Le décor : le nord de la Californie, une pelouse sans histoire, et deux équipes qui savaient très bien ce qu’un partage des points leur offrait. Le scénario a suivi cette logique. Peu d’occasions franches, peu de prises de risques, beaucoup de discipline.

Tony Popovic avait aligné un onze rajeuni. Ses hommes ont répondu par une prestation rugueuse, sérieuse, presque clinique. L’Australie n’a jamais vraiment lâché le frein à main, mais elle a verrouillé ce qu’elle devait verrouiller. Dans un match où tout pouvait basculer sur une erreur, elle n’en a commis aucune majeure.

À la sortie, la récompense est là : deuxième place du groupe et un billet pour un huitième de finale qui s’annonce autrement plus ouvert.

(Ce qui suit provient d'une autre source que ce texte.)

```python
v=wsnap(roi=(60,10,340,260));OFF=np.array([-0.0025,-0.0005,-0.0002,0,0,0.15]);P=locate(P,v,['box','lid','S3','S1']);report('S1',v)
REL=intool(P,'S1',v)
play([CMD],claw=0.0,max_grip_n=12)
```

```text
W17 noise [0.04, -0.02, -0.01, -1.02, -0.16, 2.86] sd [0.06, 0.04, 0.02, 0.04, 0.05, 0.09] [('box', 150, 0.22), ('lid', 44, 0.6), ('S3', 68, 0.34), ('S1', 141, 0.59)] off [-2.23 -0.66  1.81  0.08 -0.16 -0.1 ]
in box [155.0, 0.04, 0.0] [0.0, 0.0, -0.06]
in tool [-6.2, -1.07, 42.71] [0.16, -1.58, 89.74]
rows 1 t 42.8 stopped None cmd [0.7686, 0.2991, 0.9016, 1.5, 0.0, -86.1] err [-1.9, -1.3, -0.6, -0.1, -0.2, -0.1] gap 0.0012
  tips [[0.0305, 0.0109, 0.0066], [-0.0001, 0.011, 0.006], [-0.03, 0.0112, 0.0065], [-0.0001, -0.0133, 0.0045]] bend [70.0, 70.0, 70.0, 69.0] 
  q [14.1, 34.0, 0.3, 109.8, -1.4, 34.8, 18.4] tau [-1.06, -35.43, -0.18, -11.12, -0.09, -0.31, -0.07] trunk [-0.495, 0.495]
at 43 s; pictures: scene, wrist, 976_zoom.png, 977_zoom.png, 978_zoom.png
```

Herrington, 18 ans et déjà patron

Au milieu de cette soirée sans étincelle offensive, un nom a pourtant pris de la lumière : Lucas Herrington.

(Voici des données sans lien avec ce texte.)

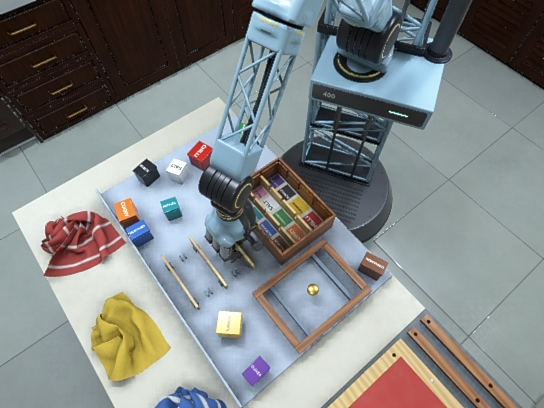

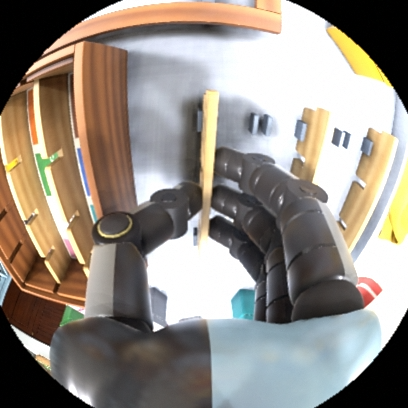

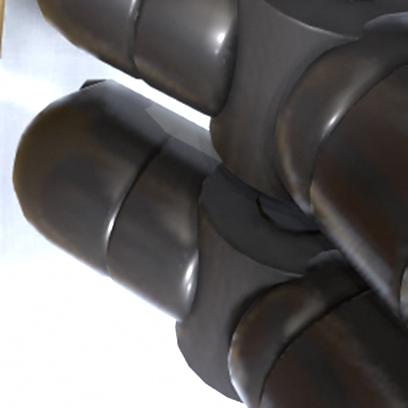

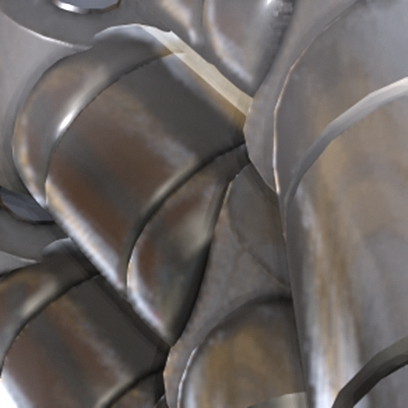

À 18 ans, le défenseur central est devenu le plus jeune titulaire australien de l’histoire en Coupe du monde masculine. Un statut qu’il n’a pas porté comme un fardeau, mais comme un brassard invisible. Positionnement propre, interventions nettes, calme balle au pied : dans un match où la moindre erreur pouvait coûter cher, il n’a pas tremblé.

Popovic, ancien défenseur de Crystal Palace, ne s’y est pas trompé. Il avait déjà fait un choix fort en lui confiant cette rencontre décisive, la troisième de la phase de groupes, avec la qualification en jeu. Herrington n’était pas là pour “faire le nombre”, comme l’a rappelé son sélectionneur. Il a confirmé pourquoi son nom circule déjà du côté de Barcelone et pourquoi sa frustration de ne pas avoir joué contre les États-Unis est, aux yeux de son coach, un signe de caractère.

Ce jeudi, il a justifié chaque minute de confiance accordée. Dans un match sans but, c’est lui qui a donné le ton : solide, concentré, déjà mûr.

Cap sur Dallas, climatisation et enjeu maximal

La suite se jouera dans un tout autre décor : l’enceinte climatisée des Dallas Cowboys, le 3 juillet. Un stade de spectacle, une ambiance de grande affiche, et un adversaire encore à déterminer : le deuxième du groupe G, où l’Égypte, l’Iran, la Belgique et la Nouvelle-Zélande se disputent les deux billets.

Le casting n’est pas encore connu, mais l’enjeu, lui, ne fait aucun doute. L’Australie dispose désormais d’une semaine entière pour souffler, récupérer, et affûter un plan capable de prolonger son aventure nord-américaine.

Popovic l’a reconnu : cette respiration peut peser lourd. Il veut arriver à Dallas avec un groupe frais, complet, prêt à livrer “une grande performance” susceptible de les pousser encore plus loin dans le tournoi. Les Socceroos ont déjà fait tomber la Turquie, résisté aux États-Unis, tenu leur rang face au Paraguay. Ils ont validé l’essentiel, sans briller.

Reste maintenant à savoir s’ils peuvent faire plus que “quelque chose de spécial” annoncé par leur sélectionneur. La prochaine réponse tombera sous les lumières texanes, loin du 0-0 discret de Santa Clara.